Both malware and malware use code libraries to interact with the OS kernel. For this, the libraries call the kernel directly. EDRs work by interrupting this normal execution flow. Instead of calling the kernel, the library first calls EDR, which collects information about the application and its behavior. To interrupt this execution flow, EDRs write partial libraries with additional code known as “hooks”.
Nohl and SRLabs researcher Jorge Gimenez tested three widely used EDRs sold by Symantec, SentinelOne and Microsoft, believing the sample fairly represented the offerings on the market as a whole. To the researchers’ surprise, they found that all three were bypassed by using one or both of two simple escape methods.
The techniques target the hooks used by EDRs. The first method bypasses the fork function and makes direct kernel system calls instead. Although successful against all three EDRs tested, this hook bypass has the potential to make some EDRs suspicious, so it’s not foolproof.
Nohl and Gimenez
The second technique, when performed in a dynamic link library file also worked against all three EDRs. This involves using only fragments of hooked functions to avoid triggering hooks. For this, the malware makes indirect system calls. (A third technique involving open functions worked against one EDR, but was too dubious to fool the other two test subjects.)
Nohl and Gimenez
In the lab, the researchers used each bypass technique to insert two commonly used pieces of malware — one called Cobalt Strike and one called Silver — into both the .exe and .dll files. One of the EDRSs — the researchers did not specify which one — failed to detect any of the samples. The other two EDRs failed to detect samples from the .dll file when using either technique. For good measure, the researchers also tested a generic antivirus solution.
Nohl and Gimenez
The researchers estimated the typical lead time required for a malware compromise of a large corporate or organizational network by a team of four experts to be about eight weeks. While evasion of EDR is believed to slow down the process, the discovery that two relatively simple techniques can reliably bypass this protection means that malware developers may not need as much extra work as some think.

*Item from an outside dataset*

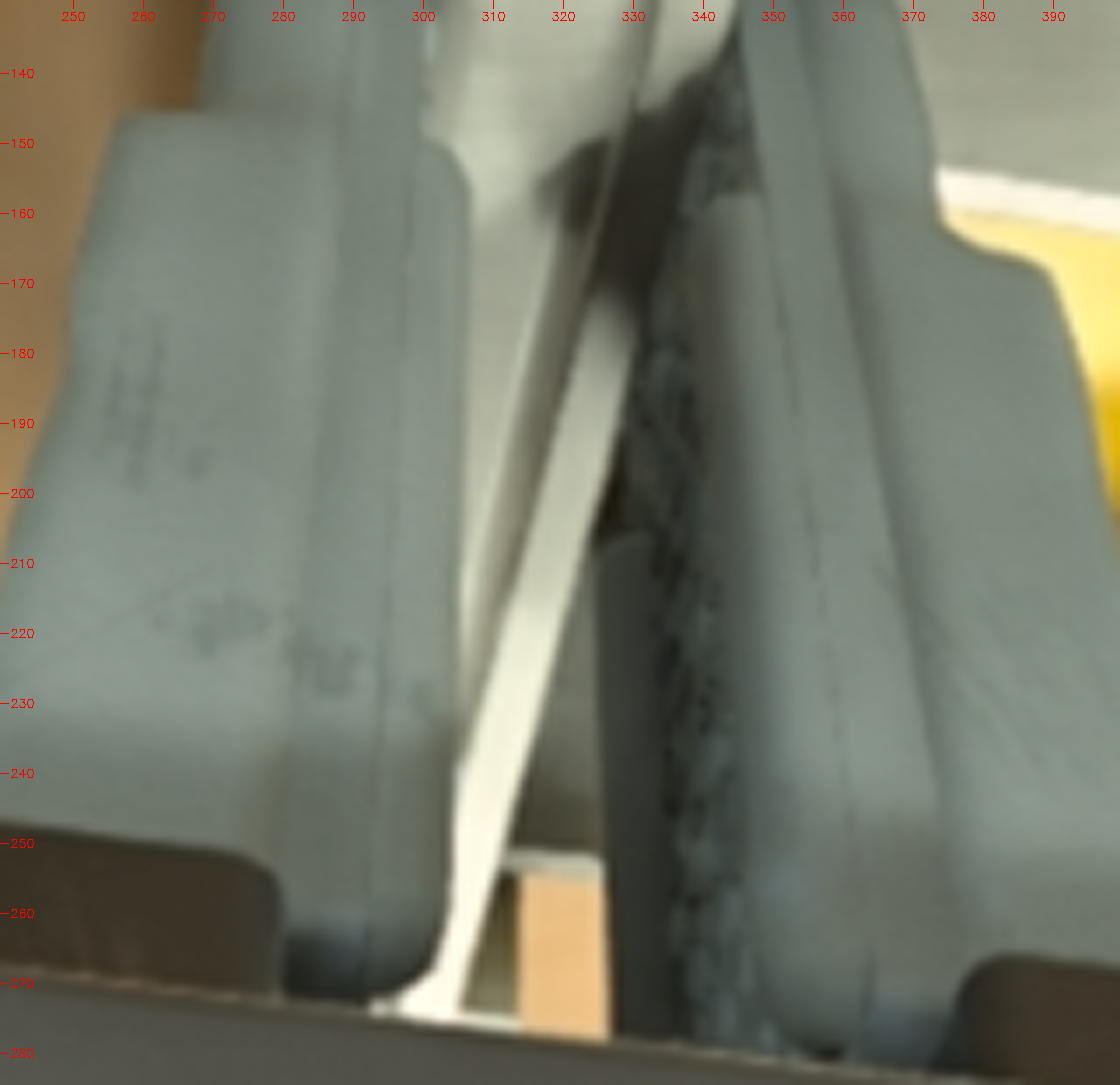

Nohl wrote: “Overall, EDRs add about 12 percent or a week to the hacking effort when a large corporation is compromised—depending on the typical execution time of a red team exercise.”

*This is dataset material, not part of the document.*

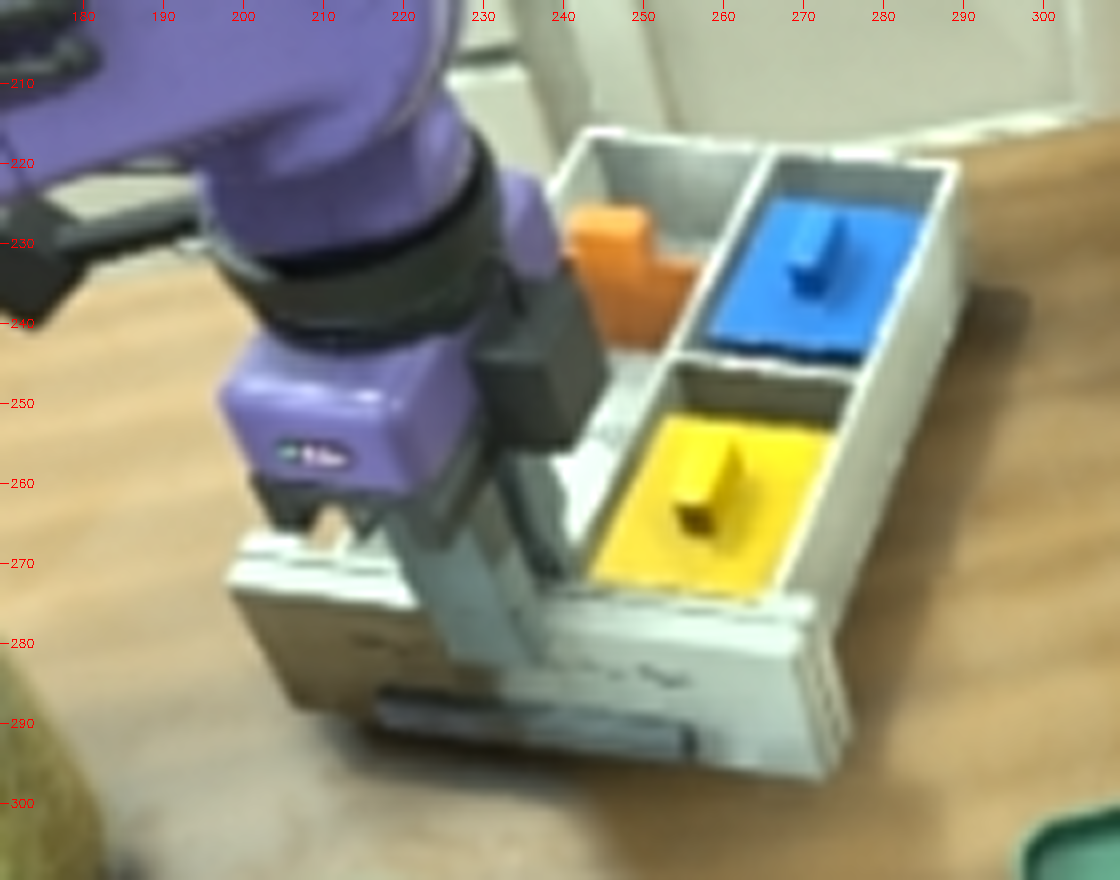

Researchers presented their findings at the Hack in the Box security conference in Singapore last week. Nohl said EDR makers should focus on detecting malicious behavior more generally, rather than just triggering the specific behavior of the most popular hacking tools, such as Cobalt Strike. The extreme focus on specific behavior makes EDR evasion “too easy for hackers using more bespoke tools,” Nohl writes.
“In addition to better EDRs on endpoints, we still see potential in dynamic analysis within sandboxes,” he said. “These can run in the cloud or connect to email gateways or web proxies and filter malware before it reaches the endpoint.”